Alternatively, when a patient is transferred from one physician to another, the new physician can securely forward the patient’s medical records online via Direct messaging. Direct messaging is a standardized protocol for exchanging clinical messages and attachments, and in certain strictly defined workflows, EHR systems possess Direct messaging capabilities for authentication purposes.
Most clinicians have already acquired the technologies that facilitate data exchange with other physicians. However, until more clinicians adopt these technologies in earnest, electronic data sharing will not become ubiquitous.。
Why do clinicians adopt related technologies to share data electronically? Is it because they are reluctant to use such technology, or because there are too few healthcare providers in their workflow to enable electronic data sharing?
First, we consider physicians with relevant needs who use direct messaging to share records with other healthcare provider groups.
To share records, both the sending and receiving clinicians must use “Direct Messaging.” If either clinician is not a user of “Direct Messaging,” these medical records must be sent via fax or on paper. Therefore, even if some physicians have access to the “Direct Messaging” feature, they may abandon the technology if other providers choose not to use Direct.
CMS has long encouraged the electronic transmission of patient data, aiming to resolve this chicken-and-egg dilemma by continuously lowering data-sharing requirements.
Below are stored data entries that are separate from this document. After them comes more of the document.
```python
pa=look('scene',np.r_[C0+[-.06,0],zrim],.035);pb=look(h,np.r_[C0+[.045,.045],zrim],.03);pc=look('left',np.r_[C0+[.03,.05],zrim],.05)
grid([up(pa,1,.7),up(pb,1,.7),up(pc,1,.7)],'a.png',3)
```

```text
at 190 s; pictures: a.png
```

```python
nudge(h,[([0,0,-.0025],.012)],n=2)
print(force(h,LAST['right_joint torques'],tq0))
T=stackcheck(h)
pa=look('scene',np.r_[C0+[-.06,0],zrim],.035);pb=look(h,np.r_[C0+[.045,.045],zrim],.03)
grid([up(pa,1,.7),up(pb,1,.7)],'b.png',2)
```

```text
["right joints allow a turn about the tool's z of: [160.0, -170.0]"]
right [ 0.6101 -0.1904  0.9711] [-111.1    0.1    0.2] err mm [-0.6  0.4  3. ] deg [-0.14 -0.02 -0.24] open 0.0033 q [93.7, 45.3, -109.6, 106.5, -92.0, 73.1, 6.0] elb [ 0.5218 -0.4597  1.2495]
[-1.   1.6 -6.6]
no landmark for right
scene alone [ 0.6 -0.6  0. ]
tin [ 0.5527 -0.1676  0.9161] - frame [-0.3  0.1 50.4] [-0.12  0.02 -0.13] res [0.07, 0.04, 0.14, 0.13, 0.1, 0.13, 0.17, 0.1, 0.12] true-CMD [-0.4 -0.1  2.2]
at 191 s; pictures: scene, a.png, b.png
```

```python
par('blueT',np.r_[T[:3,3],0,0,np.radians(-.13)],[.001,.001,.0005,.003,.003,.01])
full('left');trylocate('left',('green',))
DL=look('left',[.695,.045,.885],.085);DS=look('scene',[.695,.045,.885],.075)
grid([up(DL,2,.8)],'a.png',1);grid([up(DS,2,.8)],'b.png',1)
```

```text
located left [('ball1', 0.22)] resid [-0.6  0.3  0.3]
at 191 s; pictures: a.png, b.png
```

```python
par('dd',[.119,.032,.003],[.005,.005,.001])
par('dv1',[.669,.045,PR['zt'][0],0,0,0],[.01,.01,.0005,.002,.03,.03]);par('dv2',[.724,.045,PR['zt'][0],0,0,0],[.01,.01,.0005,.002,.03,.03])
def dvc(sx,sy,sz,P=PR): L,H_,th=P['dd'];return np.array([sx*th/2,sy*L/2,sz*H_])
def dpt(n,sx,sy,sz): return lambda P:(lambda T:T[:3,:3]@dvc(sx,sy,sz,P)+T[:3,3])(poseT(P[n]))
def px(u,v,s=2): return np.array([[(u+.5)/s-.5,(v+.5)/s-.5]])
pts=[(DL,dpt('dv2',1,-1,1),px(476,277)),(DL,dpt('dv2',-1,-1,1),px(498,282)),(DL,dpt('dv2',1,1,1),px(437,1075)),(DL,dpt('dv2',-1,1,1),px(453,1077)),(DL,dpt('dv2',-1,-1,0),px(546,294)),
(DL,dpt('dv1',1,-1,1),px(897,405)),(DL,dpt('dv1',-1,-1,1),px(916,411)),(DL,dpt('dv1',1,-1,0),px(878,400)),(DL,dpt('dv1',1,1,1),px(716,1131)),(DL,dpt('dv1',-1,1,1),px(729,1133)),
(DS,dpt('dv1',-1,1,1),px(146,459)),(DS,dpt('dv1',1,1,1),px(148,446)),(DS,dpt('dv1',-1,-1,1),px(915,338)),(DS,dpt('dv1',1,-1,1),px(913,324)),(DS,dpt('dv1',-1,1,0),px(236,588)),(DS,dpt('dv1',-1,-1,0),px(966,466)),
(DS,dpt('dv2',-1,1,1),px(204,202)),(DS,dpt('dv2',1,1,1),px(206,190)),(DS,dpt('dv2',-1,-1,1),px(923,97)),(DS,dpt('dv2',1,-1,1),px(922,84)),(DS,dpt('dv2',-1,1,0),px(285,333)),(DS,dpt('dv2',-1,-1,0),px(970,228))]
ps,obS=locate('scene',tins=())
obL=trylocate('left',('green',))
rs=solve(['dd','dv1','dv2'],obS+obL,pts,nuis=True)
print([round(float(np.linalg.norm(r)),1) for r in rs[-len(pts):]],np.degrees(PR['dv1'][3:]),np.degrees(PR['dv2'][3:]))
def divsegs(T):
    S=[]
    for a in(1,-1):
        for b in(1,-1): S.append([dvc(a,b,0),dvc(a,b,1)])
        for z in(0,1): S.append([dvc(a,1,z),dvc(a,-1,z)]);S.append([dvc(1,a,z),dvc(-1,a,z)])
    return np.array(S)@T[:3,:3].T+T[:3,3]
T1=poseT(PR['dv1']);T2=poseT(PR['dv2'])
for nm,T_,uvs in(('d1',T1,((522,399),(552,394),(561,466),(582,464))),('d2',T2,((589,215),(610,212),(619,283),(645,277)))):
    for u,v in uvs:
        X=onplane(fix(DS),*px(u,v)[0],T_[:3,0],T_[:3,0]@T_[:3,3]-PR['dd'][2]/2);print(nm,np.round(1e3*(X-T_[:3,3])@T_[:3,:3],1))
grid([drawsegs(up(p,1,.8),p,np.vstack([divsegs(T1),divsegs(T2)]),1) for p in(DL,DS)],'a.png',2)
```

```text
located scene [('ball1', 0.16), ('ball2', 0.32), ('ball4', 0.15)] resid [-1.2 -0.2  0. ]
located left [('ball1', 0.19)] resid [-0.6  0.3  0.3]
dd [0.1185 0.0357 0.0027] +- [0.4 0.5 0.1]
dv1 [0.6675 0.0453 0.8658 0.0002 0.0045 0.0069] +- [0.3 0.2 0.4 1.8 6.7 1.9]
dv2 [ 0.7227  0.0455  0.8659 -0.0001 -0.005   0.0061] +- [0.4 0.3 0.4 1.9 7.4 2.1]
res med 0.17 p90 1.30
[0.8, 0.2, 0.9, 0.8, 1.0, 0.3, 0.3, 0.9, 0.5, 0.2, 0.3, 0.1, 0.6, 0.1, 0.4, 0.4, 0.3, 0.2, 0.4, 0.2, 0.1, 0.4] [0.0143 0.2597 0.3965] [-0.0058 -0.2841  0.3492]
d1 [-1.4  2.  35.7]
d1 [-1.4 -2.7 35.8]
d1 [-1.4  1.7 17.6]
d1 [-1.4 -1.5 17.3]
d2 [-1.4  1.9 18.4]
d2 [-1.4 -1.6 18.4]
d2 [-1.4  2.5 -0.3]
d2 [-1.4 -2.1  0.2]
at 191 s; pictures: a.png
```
For instance, although the “Direct” project was launched in 2010, 2016 marked the first year that healthcare providers were required to use “Direct” to meet the objectives of the EHR Incentive Program.
Electronic data sharing is a requirement for the vast majority of clinicians, yet some health systems and health IT vendors continue to obstruct data sharing in order to protect their own interests.. Ultimately, if we wish to achieve widespread adoption of these technologies, mandatory data sharing must be enforced.
Meanwhile, we need to improve technology to deliver real value to these healthcare providers. Clinicians using certified EHRs have the information delivery capabilities they require. However, the format of transmitted records needs further simplification to enable physicians to easily identify patient-specific relevant issues. At the same time, we must be able to eliminate extraneous and invalid information to optimize the care process.
We also need greater efforts from both the private and public sectors to standardize this data-sharing process. Governments should encourage data sharing while establishing relevant standards to ensure that appropriate testing makes the entire sharing process more efficient and transparent.
The development of standards can be an overwhelming task, and we must be careful not to attempt to address every possible issue that may arise., on the contrary, we should start with simple and common cases to meet the needs of a large number of healthcare providers, and then build additional cases over time.
The emergence of various technological initiatives and government incentive programs has demonstrated the feasibility of electronic sharing of patient data among healthcare providers. Current achievements represent only early successes in this endeavor; addressing policy changes and leveraging technological advancements are essential to further scale and promote this technology.